The Australian and New Zealand dollars nursed hefty losses on Thursday after the U.S. Federal Reserve sounded less dovish on future rate hikes than investors had wagered on, sending equities and risk assets into a spin.
The kiwi took an additional knock after data showed the domestic economy slowed by more than expected in the third quarter, while the Aussie found support from a solid jobs report.
The kiwi dollar NZD=D3 was huddled at $0.6753, having shed 1.2 percent overnight in the wake of the Fed's latest rate rise. Chart support now lies at $0.6706.
The Aussie AUD=D3 idled at $0.7112, after losing 1 percent overnight and touching a six-week trough of $0.70875. It has major support from $0.7040 to $0.7020.
Yet local bonds extended their recent surge amid speculation the Fed's commitment to "some" more rate rises would depress economic growth and inflation, which was already under downward pressure from sliding oil prices.
Australian 10-year yields AU10YT=RR hit their lowest since mid-2017 at 2.35 percent, a world away from the November peak of 2.83 percent. The next target is a 2.33 percent low from 2017.
Three-year bond futures YTTc1 also reached their highest since mid-2017 and were last at 98.135. The 10-year contract YTCc1 added another 2 ticks to 97.6300.
New Zealand's 10-year yield NZ10YT=RR dived to 2.405 percent, the lowest since late 2016 and down 47 basis points in little more than a month.
The futures market also climbed
0#NBB: as investors reacted to soft economic data by narrowing the odds on a rate cut next year.Gross domestic product grew 0.3 percent in the September quarter, the smallest increase in five years and half the pace forecast by analysts.
"While we may see a slight firming of growth in Q4, today's data are indicative of a broad slowdown in the economy," said Ben Udy, head of NZ economics at Capital Economics.
"That explains why we think the Reserve Bank will refrain from raising rates until late 2021."
In Australia, data showed employment rose by a surprisingly strong 37,000 in November, though all the growth was in part-time work. The jobless rate ticked up to 5.1 percent, but only because more people went looking for work.
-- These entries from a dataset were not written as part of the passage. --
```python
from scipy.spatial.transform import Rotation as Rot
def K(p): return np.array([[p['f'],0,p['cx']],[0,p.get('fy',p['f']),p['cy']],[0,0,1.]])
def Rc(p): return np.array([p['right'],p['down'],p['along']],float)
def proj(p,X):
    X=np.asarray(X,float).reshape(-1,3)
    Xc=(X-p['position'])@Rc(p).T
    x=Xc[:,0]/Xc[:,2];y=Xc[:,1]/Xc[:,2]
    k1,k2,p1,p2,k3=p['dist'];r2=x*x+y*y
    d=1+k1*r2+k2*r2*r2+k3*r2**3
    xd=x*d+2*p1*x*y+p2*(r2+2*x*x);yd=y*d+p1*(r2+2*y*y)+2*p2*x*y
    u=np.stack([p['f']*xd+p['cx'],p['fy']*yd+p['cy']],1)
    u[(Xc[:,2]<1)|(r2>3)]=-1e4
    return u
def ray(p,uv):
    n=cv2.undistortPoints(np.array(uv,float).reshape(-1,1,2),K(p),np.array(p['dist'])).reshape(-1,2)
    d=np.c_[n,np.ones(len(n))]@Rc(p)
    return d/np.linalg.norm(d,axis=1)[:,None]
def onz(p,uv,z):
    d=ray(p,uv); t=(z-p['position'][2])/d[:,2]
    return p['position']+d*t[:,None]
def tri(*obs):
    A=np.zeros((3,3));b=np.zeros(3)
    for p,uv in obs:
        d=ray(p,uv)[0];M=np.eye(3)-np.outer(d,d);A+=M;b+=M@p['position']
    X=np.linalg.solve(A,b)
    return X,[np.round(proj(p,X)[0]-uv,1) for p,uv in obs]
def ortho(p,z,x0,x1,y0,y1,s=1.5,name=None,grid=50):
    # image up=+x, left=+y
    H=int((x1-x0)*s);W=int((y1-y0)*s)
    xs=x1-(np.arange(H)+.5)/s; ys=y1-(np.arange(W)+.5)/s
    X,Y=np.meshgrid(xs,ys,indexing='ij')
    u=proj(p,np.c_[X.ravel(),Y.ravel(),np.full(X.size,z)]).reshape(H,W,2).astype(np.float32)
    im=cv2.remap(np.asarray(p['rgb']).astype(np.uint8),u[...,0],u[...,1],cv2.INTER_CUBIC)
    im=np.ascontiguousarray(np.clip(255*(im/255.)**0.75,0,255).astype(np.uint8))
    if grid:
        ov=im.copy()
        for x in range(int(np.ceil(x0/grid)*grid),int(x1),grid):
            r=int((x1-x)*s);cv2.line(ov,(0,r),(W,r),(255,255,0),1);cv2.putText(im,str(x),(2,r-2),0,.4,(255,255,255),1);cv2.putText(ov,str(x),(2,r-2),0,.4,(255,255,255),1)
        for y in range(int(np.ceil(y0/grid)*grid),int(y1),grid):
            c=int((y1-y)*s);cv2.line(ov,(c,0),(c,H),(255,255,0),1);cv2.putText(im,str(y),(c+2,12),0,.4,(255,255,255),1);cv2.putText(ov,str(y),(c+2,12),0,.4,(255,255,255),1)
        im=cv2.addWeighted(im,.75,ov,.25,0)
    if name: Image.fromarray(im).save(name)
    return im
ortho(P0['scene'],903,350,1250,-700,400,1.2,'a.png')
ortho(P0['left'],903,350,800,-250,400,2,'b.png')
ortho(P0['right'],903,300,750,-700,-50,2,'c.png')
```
"The labour market remains in good shape reflecting continued above trend growth and supportive business conditions," said Su-Lin Ong, head of Australian fixed income strategy at RBC Capital Markets.
"However, ample slack remains and suggests that sustained higher wages and inflation will be challenging," she said. "Add to that the shift in the Fed and the odds are rising that the RBA may stay on the sidelines for longer."
The Reserve Bank of Australia (RBA) has kept rates at 1.5 percent since mid-2016 and shows no inclination to change stance anytime soon.